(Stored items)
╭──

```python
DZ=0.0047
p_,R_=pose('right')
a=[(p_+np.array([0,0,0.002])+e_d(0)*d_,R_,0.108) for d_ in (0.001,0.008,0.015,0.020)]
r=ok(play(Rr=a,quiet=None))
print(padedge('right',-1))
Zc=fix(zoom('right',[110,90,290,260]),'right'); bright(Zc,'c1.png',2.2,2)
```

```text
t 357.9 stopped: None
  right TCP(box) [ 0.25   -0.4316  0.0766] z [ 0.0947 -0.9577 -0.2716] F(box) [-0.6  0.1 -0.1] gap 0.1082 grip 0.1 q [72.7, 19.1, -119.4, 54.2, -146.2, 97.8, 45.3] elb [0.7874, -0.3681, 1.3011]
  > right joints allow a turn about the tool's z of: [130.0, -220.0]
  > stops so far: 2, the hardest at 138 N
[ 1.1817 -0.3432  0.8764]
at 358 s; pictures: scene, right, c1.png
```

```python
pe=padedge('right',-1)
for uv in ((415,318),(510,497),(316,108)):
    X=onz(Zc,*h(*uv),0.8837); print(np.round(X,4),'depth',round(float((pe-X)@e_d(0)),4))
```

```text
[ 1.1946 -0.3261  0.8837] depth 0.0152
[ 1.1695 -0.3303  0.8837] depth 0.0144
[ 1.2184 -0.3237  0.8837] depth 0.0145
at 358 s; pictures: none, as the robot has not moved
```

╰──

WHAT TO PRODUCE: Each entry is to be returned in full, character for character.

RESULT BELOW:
```python
DZ=0.0047
p_,R_=pose('right')
a=[(p_+np.array([0,0,0.002])+e_d(0)*d_,R_,0.108) for d_ in (0.001,0.008,0.015,0.020)]
r=ok(play(Rr=a,quiet=None))
print(padedge('right',-1))
Zc=fix(zoom('right',[110,90,290,260]),'right'); bright(Zc,'c1.png',2.2,2)
```

```text
t 357.9 stopped: None
  right TCP(box) [ 0.25   -0.4316  0.0766] z [ 0.0947 -0.9577 -0.2716] F(box) [-0.6  0.1 -0.1] gap 0.1082 grip 0.1 q [72.7, 19.1, -119.4, 54.2, -146.2, 97.8, 45.3] elb [0.7874, -0.3681, 1.3011]
  > right joints allow a turn about the tool's z of: [130.0, -220.0]
  > stops so far: 2, the hardest at 138 N
[ 1.1817 -0.3432  0.8764]
at 358 s; pictures: scene, right, c1.png
```

```python
pe=padedge('right',-1)
for uv in ((415,318),(510,497),(316,108)):
    X=onz(Zc,*h(*uv),0.8837); print(np.round(X,4),'depth',round(float((pe-X)@e_d(0)),4))
```

```text
[ 1.1946 -0.3261  0.8837] depth 0.0152
[ 1.1695 -0.3303  0.8837] depth 0.0144
[ 1.2184 -0.3237  0.8837] depth 0.0145
at 358 s; pictures: none, as the robot has not moved
```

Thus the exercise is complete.